As part of a unanimous decision made at the Berkeley City Council meeting this week, medical marijuana dispensaries are now required to give more of their cannabis to low-income residents.
The vote changed the city’s rule so that medical cannabis dispensaries are now required to provide two percent, by weight, of their marijuana to low-income Berkeley residents, an increase from the one percent required previously.
The income cutoff is based on the Department of Housing and Urban Development’s definition of “very low income,” which applies to those who make 50 percent of their area’s median income or $46,000 per year for a family of four.
Sean Luse, Chief Operating Officer at the dispensary Berkeley Patients Group, said the people who often need medical marijuana the most are those who cannot afford it because they’ve become unemployed due to illness. Berkeley Patient’s Group has run a program called the Helping Hands Project, which has given free medical cannabis to low-income patients for more than 15 years.
“It’s a great program and we’re glad that the city is mandating that everybody participate in it,” he said.

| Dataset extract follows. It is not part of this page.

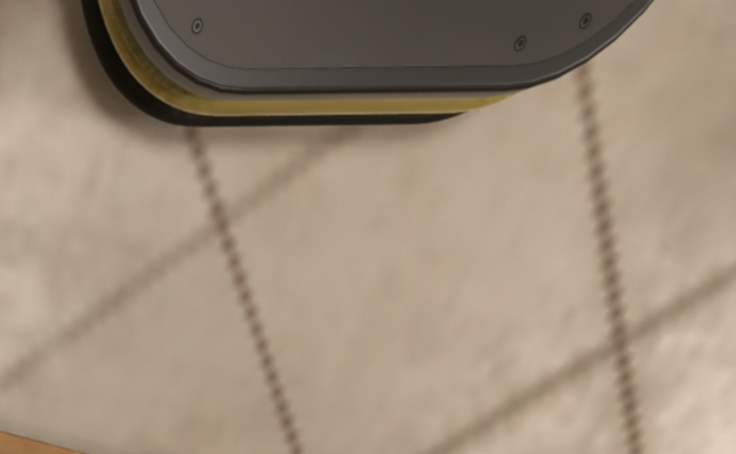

According to Charley Pappas, a member of the Medical Cannabis Commission, only around a quarter of those buying from Berkeley dispensaries are actually from Berkeley. Still, Councilmember Kriss Worthington said the new two percent rule will “help the bottom line.”
The council also voted to move forward with a fourth dispensary. Although the rule change was already approved by voters as a 2010 ballot measure, Measure T, and the ordinance was proposed last year, numerous delays slowed the process.
At a June meeting, the council accepted nearly all of the recommendations previously proposed by the Medical Cannabis Commission, except their request for up to six dispensaries being allowed in Berkeley. The council opted to consider it in a year.
“I think it’s unfortunate that we’re not doing it now, because I think that the more patients that get brought into a clean, safe, organized place, the better,” Worthington said. “There’s enough demand … Increasing (the number of dispensaries) to six is going to improve public safety and get people off the streets.”
Berkeley’s hundreds of collectives, which are residential, non-business medical cannabis sources — as opposed to dispensaries, which are considered businesses — don’t help curb demand for cannabis because they are small and rather exclusive, Worthington said.
Additionally, according to the July 1 city staff report, the city has collected more than $600,000 in taxes from the existing dispensaries and their providers in the 2014 fiscal year.
“My number one concern is getting protection for the patients,” Worthington said. “The fact that the city gets a little tax money is a bonus.”